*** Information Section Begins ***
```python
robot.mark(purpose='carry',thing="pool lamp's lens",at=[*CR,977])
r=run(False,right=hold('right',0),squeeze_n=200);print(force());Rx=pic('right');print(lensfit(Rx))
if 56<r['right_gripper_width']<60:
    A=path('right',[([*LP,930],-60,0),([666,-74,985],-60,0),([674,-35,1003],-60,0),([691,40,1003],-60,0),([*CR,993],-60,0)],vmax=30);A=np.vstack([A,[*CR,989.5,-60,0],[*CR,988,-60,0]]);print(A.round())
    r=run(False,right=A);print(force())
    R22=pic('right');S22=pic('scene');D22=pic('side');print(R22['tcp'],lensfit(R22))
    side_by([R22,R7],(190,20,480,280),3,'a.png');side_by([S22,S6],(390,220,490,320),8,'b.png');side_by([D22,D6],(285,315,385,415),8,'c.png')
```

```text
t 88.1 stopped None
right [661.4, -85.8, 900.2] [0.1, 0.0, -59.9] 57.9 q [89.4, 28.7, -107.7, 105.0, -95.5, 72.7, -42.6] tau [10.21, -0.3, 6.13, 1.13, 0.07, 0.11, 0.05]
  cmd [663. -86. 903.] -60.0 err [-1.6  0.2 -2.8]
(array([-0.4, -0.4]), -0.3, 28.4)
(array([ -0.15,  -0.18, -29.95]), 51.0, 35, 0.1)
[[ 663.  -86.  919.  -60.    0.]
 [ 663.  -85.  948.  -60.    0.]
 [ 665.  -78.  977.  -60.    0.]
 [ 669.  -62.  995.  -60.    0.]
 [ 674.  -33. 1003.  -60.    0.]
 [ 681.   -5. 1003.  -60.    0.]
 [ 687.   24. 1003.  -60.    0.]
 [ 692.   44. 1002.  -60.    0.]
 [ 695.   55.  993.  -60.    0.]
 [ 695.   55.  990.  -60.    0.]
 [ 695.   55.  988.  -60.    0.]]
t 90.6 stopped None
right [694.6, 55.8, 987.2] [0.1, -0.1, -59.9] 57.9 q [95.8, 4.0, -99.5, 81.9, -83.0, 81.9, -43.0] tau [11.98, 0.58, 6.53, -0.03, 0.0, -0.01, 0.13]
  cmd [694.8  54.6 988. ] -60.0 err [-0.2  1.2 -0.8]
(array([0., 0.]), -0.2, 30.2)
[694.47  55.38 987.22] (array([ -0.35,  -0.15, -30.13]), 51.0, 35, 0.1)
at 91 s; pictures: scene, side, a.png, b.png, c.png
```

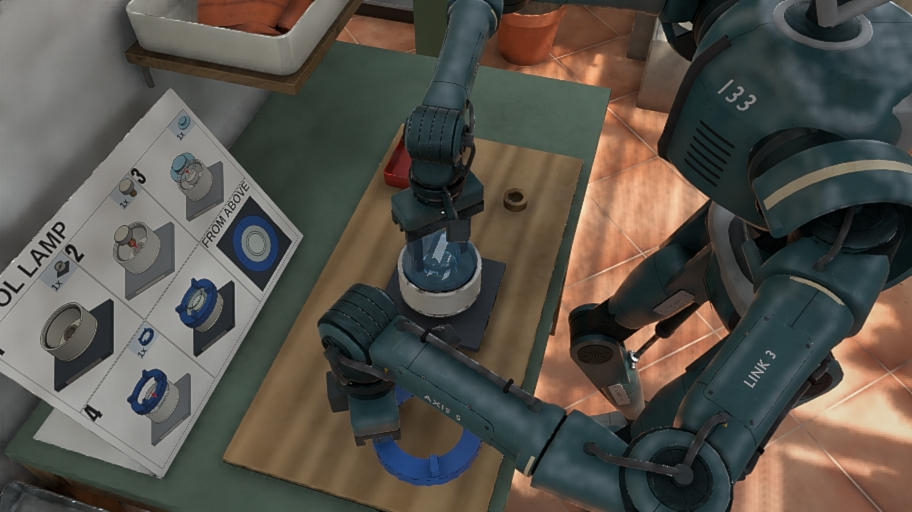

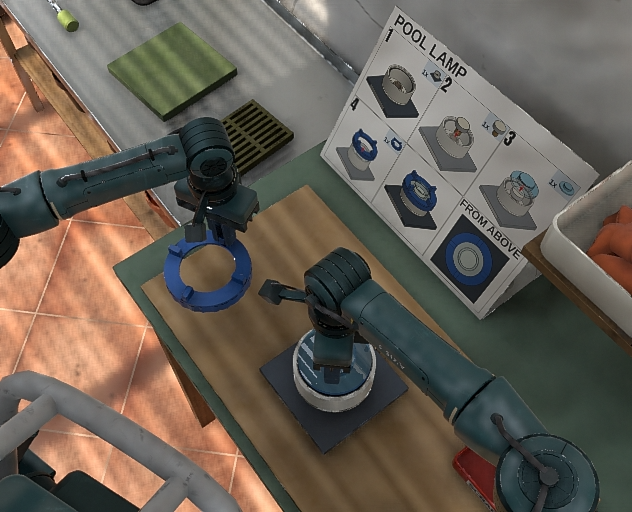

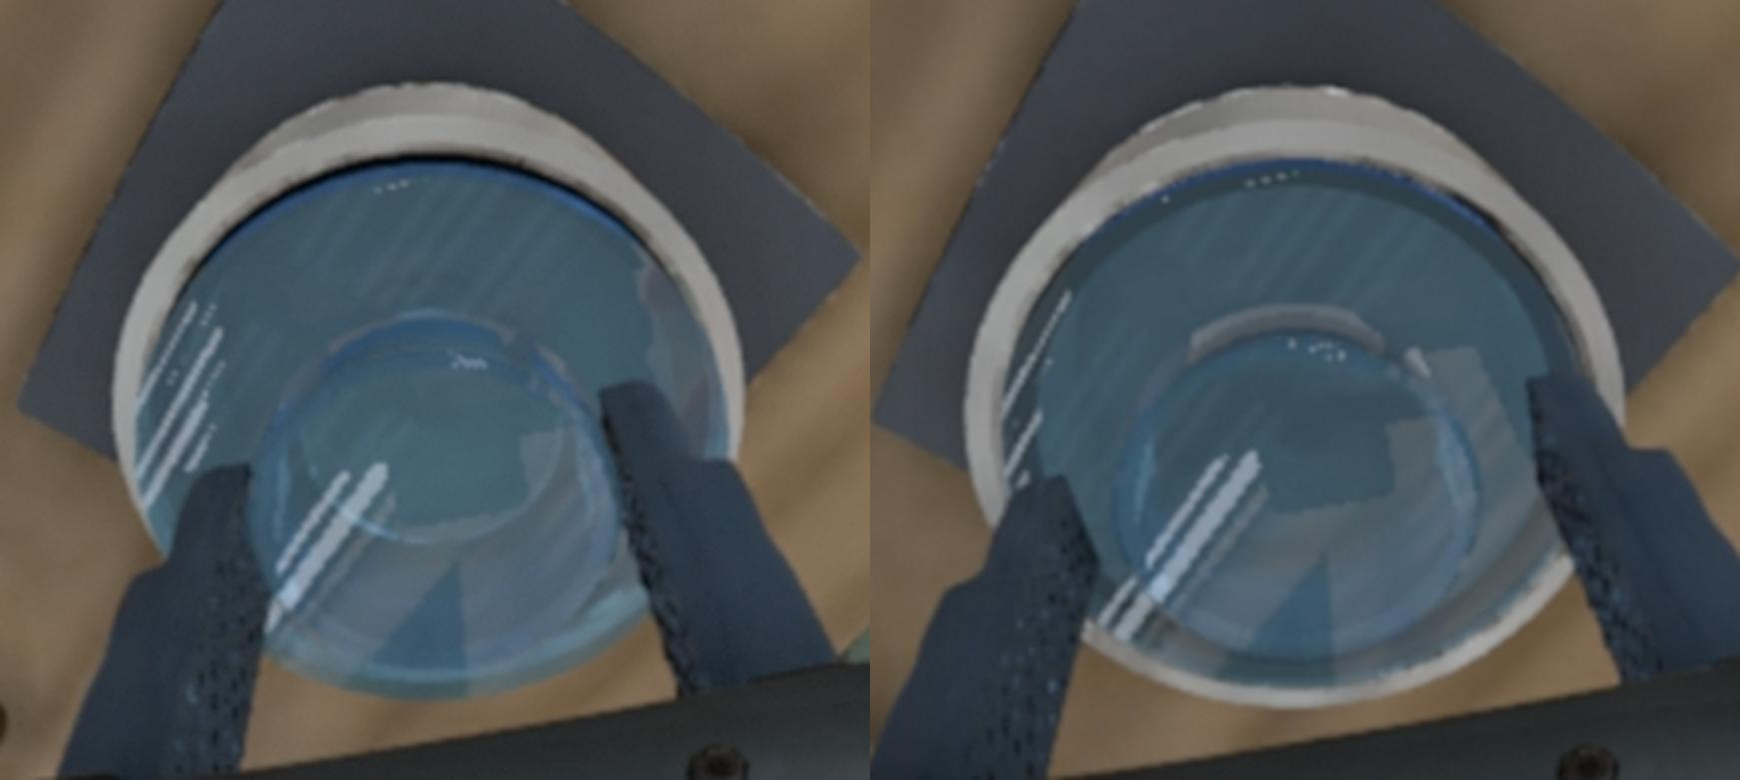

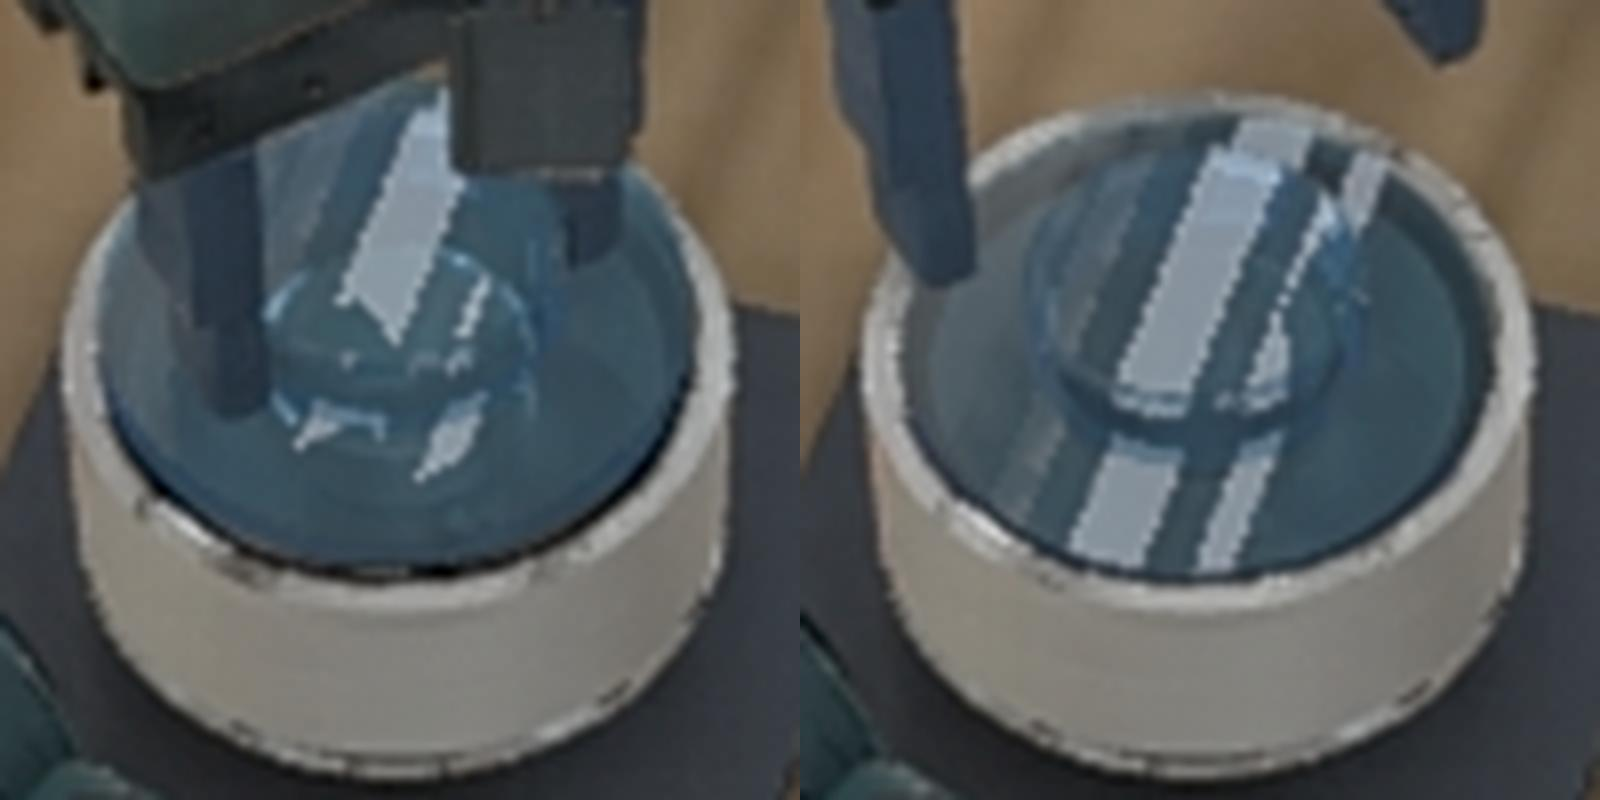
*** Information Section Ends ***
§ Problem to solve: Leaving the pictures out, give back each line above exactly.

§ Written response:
```python
robot.mark(purpose='carry',thing="pool lamp's lens",at=[*CR,977])
r=run(False,right=hold('right',0),squeeze_n=200);print(force());Rx=pic('right');print(lensfit(Rx))
if 56<r['right_gripper_width']<60:
    A=path('right',[([*LP,930],-60,0),([666,-74,985],-60,0),([674,-35,1003],-60,0),([691,40,1003],-60,0),([*CR,993],-60,0)],vmax=30);A=np.vstack([A,[*CR,989.5,-60,0],[*CR,988,-60,0]]);print(A.round())
    r=run(False,right=A);print(force())
    R22=pic('right');S22=pic('scene');D22=pic('side');print(R22['tcp'],lensfit(R22))
    side_by([R22,R7],(190,20,480,280),3,'a.png');side_by([S22,S6],(390,220,490,320),8,'b.png');side_by([D22,D6],(285,315,385,415),8,'c.png')
```

```text
t 88.1 stopped None
right [661.4, -85.8, 900.2] [0.1, 0.0, -59.9] 57.9 q [89.4, 28.7, -107.7, 105.0, -95.5, 72.7, -42.6] tau [10.21, -0.3, 6.13, 1.13, 0.07, 0.11, 0.05]
  cmd [663. -86. 903.] -60.0 err [-1.6  0.2 -2.8]
(array([-0.4, -0.4]), -0.3, 28.4)
(array([ -0.15,  -0.18, -29.95]), 51.0, 35, 0.1)
[[ 663.  -86.  919.  -60.    0.]
 [ 663.  -85.  948.  -60.    0.]
 [ 665.  -78.  977.  -60.    0.]
 [ 669.  -62.  995.  -60.    0.]
 [ 674.  -33. 1003.  -60.    0.]
 [ 681.   -5. 1003.  -60.    0.]
 [ 687.   24. 1003.  -60.    0.]
 [ 692.   44. 1002.  -60.    0.]
 [ 695.   55.  993.  -60.    0.]
 [ 695.   55.  990.  -60.    0.]
 [ 695.   55.  988.  -60.    0.]]
t 90.6 stopped None
right [694.6, 55.8, 987.2] [0.1, -0.1, -59.9] 57.9 q [95.8, 4.0, -99.5, 81.9, -83.0, 81.9, -43.0] tau [11.98, 0.58, 6.53, -0.03, 0.0, -0.01, 0.13]
  cmd [694.8  54.6 988. ] -60.0 err [-0.2  1.2 -0.8]
(array([0., 0.]), -0.2, 30.2)
[694.47  55.38 987.22] (array([ -0.35,  -0.15, -30.13]), 51.0, 35, 0.1)
at 91 s; pictures: scene, side, a.png, b.png, c.png
```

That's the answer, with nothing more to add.